Batan gemi için Interpol siyah bülten çıkardı
Rumeli Feneri’nde içindeki Afgan kaçaklarla birlikte batan teknede bulunan bir yolcunun kimliğinin tespiti için Interpol aileyi Siyah Bülten ile arıyor
2014 yılının Kasım ayında İstanbul Rumeli Feneri’nde içinde 42 Afgan kaçağın bulunduğu tekne batmıştı. Aralarında çocuklarında yer aldığı teknenin batması sonucu sadece 6 kişi sağ kurtulmuştu. Yapılan aramalarda 27 kişinin cesedine ulaşılırken 9 kişinin ise cesedi bulunamamıştı. Savcılık olayla ilgili kimlik tespiti çalışmalarını sürdürüyor.
Siyah bülten çıkarıldı
Yaşanan faciadan yaklaşık 2 ay sonra Kilyos açıklarında balıkçı ağlarına bir ceset takıldı. Tanınmaz halde olan ceset, Adli Tıp Kurumu’na kaldırıldı. Savcılık, Rumeli Feneri açıklarında yaşanan tekne faciasında kaybolan göçmenlerden birine ait olduğunu düşünülen cesetle ilgili olarak Adli Tıp tarafından kas, kemik dokusu ve kan örnekleri aldırdı. Ceset ise defnedildi.
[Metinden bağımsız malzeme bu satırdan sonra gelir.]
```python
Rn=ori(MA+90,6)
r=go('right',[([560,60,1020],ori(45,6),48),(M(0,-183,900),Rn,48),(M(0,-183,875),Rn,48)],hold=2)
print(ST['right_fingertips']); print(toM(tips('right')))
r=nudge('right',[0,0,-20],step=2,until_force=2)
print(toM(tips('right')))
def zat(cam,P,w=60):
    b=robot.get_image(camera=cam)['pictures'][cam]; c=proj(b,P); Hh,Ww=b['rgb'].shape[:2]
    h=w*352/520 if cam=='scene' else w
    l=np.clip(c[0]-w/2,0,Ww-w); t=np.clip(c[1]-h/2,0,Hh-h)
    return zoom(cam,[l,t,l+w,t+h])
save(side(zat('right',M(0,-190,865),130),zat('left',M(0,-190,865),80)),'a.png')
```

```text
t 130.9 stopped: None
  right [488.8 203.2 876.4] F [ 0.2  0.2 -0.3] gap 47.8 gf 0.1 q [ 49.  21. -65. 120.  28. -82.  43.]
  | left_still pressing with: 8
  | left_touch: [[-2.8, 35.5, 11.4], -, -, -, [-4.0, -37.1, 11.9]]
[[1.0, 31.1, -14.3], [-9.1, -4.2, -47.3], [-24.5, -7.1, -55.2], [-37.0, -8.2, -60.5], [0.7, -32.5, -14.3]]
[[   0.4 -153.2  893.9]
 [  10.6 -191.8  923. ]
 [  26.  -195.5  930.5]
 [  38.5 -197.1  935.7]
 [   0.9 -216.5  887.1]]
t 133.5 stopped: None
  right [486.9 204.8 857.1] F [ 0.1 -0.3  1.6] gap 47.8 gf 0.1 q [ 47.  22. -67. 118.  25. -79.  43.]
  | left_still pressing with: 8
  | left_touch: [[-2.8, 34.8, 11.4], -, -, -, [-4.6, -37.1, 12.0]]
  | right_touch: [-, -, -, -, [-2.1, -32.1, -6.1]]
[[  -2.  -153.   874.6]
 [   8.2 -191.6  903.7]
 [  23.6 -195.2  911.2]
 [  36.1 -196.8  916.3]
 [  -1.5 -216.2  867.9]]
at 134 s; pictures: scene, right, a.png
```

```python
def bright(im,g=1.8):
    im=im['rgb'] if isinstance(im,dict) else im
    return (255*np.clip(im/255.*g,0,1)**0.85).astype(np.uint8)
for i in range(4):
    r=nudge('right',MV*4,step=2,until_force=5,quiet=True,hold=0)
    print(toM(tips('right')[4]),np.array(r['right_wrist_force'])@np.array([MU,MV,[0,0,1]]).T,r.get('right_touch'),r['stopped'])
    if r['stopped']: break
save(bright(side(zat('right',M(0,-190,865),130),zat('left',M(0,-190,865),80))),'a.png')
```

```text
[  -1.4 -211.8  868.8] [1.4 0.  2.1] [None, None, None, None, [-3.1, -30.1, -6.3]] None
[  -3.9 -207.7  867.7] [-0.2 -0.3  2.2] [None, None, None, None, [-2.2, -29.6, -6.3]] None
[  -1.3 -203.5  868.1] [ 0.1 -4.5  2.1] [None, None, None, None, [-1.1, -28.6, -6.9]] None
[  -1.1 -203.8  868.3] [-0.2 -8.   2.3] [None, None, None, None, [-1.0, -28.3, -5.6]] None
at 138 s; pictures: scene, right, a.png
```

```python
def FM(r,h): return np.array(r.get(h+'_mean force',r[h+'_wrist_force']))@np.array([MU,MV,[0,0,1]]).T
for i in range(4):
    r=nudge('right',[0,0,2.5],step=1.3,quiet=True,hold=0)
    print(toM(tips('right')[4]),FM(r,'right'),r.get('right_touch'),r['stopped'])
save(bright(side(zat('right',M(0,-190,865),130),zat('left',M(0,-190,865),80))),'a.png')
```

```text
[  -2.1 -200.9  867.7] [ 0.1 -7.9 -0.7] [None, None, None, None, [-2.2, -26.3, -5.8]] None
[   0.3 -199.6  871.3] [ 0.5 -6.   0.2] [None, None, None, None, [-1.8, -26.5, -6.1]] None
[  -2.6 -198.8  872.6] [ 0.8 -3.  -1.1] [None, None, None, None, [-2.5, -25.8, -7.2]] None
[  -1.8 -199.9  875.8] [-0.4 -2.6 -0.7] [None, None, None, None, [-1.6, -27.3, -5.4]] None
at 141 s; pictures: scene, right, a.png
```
Cesedin kimliğinin tespit edilmesi için DNA incelemesi gerektiğini belirten savcılık, genotip incelemesinin yapılması ve kimliğinin bu şekilde tespiti için anne, baba, kardeş gibi birinci derece yakınlarına ulaşılmasına ihtiyaç duydu. İstanbul Cumhuriyet Savcılığı, Adalet Bakanlığı Uluslararası Hukuk ve Dış İlişkiler Genel Müdürlüğü’ne siyah bülten düzenlenmesi için talepte bulundu. Savcılığın talebi üzerine Interpol’den siyah bülten çıkarıldı. Olayın üzerinden geçen zamana kadar kimliği tespit edilemeyen cesedin Interpol aracılığı ile birinci derece yakınlarına interpol aracılığı ile ulaşılacak.
Siyah bülten nedir?
İnterpol tarafından çıkarılan bültenler arasında yer alan Siyah Bülten, bulunan cesetlerin kimliklerinin tespiti amacıyla düzenlenen bültendir. Interpol tarafından yayımlanan 7 bülten bulunuyor.
3 sanığa hapis cezası
Sarıyer Rumeli Feneri açıklarında meydana gelen tekne faciası ile ilgili olarak 4 kişi hakkında savcılık tarafından dava açılmıştı. Ağır Ceza Mahkemesi tarafından yapılan yargılamada, mahkeme, 3 sanığı “Bilinçli taksirle birden çok kişinin ölümüne ve yaralanmasına neden olmak ve göçmen kaçakçılığı suçundan 16 yıl ile 19 yıl 7 ay arasında değişen hapis cezasına çarptırmıştı. Mahkeme, firari sanığın dosyasını ise ayırmıştı.